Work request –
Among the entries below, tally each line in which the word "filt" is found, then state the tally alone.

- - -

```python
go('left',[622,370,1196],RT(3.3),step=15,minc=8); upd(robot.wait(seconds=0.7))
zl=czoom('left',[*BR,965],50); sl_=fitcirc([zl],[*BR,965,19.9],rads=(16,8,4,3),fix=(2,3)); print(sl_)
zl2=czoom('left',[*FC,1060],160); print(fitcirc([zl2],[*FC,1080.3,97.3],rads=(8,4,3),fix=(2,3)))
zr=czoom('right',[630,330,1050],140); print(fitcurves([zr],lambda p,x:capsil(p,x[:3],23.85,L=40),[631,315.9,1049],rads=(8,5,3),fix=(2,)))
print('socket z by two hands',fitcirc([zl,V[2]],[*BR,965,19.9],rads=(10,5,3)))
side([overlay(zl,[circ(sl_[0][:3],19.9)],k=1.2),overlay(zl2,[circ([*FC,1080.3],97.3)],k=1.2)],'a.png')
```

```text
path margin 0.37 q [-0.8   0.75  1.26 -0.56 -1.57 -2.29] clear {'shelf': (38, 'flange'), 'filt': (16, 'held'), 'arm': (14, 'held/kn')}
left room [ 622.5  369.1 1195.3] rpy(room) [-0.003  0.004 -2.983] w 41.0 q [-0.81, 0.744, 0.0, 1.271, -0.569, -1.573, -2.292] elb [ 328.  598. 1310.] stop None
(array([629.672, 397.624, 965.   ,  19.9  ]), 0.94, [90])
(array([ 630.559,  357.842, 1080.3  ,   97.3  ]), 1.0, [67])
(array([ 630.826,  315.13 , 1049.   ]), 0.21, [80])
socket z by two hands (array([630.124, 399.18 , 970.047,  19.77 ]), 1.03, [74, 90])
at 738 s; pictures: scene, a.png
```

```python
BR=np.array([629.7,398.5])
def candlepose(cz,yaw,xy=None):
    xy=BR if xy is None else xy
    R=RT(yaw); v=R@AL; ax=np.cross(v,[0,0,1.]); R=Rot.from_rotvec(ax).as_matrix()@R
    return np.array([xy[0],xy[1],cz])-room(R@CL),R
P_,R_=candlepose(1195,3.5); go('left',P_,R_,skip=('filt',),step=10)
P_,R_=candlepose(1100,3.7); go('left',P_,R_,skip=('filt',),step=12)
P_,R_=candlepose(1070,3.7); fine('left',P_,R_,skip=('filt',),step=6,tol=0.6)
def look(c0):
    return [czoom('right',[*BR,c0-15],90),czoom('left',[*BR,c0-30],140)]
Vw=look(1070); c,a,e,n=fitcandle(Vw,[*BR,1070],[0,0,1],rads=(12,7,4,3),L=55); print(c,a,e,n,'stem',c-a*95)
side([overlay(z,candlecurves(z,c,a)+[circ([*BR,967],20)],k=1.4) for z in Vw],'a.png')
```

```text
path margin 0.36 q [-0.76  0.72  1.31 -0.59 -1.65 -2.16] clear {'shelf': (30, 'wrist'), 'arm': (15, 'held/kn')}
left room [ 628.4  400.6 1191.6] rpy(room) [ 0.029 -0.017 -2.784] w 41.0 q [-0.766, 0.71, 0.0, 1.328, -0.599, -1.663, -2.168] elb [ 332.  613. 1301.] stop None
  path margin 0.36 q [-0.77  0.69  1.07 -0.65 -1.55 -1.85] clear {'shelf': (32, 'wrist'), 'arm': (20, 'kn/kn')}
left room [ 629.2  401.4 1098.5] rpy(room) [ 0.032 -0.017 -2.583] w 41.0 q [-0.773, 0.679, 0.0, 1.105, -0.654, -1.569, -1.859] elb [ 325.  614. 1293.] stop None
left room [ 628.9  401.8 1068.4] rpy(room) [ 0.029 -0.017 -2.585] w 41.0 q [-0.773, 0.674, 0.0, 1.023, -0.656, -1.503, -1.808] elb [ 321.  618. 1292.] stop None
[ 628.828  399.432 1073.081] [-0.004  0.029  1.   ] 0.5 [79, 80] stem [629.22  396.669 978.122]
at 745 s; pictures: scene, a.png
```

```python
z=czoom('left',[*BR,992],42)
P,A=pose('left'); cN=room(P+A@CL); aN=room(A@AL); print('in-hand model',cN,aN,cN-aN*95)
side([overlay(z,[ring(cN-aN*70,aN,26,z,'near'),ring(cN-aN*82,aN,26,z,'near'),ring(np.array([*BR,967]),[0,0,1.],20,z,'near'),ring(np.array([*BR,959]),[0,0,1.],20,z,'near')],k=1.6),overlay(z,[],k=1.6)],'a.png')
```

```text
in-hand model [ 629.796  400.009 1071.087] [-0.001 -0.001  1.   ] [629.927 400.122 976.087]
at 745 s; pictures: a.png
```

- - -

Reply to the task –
4